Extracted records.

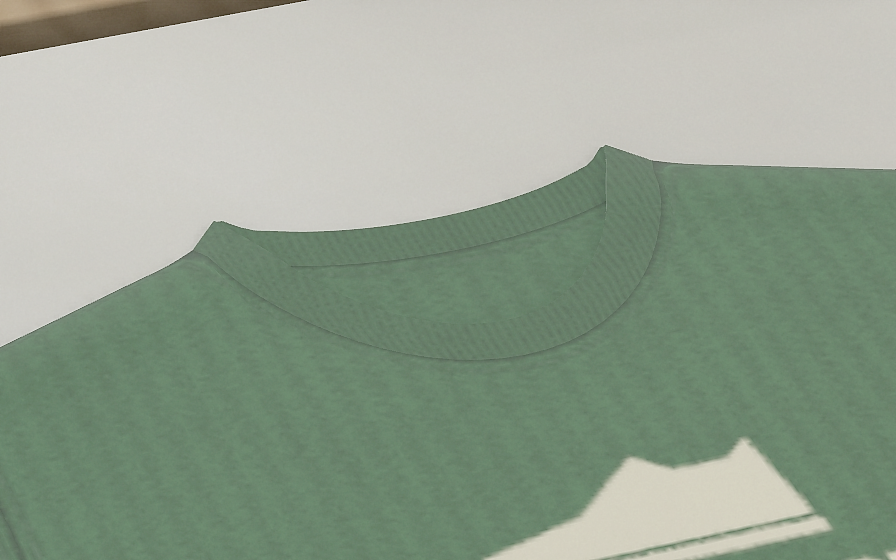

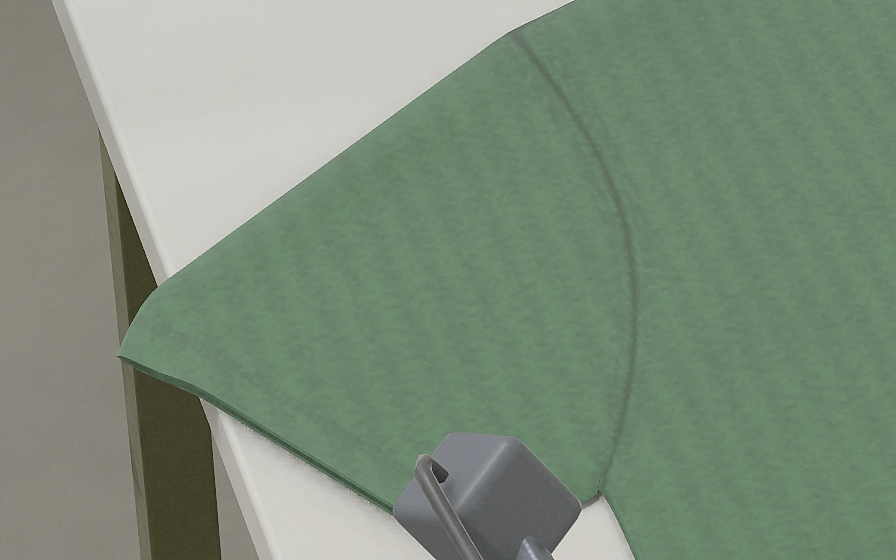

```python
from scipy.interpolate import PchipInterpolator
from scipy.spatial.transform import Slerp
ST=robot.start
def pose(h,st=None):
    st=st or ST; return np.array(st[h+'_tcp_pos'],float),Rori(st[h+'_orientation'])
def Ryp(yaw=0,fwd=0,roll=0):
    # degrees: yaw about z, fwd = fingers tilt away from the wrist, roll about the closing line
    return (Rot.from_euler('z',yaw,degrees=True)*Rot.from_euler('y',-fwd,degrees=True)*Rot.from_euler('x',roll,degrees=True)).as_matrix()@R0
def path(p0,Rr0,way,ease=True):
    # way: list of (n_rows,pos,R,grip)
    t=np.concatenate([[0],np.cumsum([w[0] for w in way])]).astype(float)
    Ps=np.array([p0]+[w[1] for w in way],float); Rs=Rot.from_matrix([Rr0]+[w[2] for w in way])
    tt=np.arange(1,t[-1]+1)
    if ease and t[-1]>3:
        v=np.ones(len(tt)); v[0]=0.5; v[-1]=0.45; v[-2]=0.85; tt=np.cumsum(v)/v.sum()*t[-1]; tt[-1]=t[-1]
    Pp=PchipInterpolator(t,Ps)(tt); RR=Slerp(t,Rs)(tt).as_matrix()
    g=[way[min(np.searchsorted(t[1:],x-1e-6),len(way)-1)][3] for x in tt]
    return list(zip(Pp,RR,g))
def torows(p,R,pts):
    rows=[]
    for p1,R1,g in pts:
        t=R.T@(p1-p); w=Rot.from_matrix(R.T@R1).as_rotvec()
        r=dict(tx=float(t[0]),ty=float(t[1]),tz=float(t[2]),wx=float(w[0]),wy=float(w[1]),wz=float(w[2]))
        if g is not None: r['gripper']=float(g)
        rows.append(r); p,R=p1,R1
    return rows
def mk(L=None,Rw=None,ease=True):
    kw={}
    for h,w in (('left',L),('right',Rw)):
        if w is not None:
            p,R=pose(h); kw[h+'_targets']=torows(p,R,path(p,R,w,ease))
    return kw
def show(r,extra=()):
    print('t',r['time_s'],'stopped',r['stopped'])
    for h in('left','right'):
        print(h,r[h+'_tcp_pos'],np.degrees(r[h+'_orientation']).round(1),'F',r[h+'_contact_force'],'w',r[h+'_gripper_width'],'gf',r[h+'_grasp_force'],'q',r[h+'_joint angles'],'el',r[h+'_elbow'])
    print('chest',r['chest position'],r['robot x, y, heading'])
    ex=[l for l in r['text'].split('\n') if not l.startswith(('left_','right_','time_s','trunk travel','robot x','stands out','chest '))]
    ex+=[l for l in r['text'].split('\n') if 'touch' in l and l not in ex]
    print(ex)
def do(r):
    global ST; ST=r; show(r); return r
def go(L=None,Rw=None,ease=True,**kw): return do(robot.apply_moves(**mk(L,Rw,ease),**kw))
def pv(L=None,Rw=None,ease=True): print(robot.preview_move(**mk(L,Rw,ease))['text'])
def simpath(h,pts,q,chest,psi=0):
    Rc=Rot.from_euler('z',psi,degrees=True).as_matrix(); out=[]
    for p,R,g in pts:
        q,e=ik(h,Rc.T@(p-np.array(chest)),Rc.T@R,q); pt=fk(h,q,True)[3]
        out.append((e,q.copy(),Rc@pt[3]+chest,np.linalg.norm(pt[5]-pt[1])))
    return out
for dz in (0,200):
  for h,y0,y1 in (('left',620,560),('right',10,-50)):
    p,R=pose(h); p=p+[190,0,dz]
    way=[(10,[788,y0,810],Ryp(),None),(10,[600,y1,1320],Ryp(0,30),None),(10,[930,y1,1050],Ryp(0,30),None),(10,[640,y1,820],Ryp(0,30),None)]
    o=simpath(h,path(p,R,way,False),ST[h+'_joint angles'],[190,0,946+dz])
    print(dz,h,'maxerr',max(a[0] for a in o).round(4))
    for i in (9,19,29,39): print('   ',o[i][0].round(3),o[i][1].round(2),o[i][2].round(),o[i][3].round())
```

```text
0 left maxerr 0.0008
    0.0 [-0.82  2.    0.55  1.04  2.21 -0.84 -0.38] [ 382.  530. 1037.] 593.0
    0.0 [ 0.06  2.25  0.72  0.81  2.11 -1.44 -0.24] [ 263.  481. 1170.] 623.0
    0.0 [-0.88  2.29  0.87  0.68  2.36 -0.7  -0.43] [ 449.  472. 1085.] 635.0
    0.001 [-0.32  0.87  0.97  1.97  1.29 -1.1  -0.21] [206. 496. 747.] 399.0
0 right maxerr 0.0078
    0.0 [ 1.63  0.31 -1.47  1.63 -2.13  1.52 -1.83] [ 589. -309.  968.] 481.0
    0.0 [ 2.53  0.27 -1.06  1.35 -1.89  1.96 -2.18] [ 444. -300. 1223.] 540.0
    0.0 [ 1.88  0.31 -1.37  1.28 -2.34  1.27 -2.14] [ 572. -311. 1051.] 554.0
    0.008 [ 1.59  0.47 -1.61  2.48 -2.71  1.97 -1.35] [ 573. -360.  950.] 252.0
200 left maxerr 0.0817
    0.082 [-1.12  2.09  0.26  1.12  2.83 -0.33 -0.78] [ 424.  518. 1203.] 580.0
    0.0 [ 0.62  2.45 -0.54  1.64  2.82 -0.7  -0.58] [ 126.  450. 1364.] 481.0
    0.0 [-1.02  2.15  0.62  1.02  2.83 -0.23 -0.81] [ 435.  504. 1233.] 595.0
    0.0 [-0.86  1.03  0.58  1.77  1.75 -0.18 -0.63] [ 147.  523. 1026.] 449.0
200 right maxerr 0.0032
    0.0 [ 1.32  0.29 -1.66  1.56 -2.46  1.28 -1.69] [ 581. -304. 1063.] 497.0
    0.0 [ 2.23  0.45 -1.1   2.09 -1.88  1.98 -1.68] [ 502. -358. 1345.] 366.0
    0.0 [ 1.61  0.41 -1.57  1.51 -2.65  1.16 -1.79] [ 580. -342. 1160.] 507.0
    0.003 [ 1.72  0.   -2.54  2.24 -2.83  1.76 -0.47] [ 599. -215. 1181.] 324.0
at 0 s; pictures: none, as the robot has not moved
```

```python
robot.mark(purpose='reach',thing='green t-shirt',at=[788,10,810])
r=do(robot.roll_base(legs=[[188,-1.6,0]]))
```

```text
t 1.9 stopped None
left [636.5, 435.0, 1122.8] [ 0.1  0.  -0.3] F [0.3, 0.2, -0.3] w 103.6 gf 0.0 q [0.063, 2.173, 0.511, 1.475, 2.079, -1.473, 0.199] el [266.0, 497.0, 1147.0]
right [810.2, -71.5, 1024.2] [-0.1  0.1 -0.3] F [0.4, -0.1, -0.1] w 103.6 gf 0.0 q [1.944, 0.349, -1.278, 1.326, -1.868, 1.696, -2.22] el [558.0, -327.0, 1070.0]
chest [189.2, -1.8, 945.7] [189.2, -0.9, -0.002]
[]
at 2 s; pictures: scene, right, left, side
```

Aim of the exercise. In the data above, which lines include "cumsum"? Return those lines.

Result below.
    t=np.concatenate([[0],np.cumsum([w[0] for w in way])]).astype(float)
        v=np.ones(len(tt)); v[0]=0.5; v[-1]=0.45; v[-2]=0.85; tt=np.cumsum(v)/v.sum()*t[-1]; tt[-1]=t[-1]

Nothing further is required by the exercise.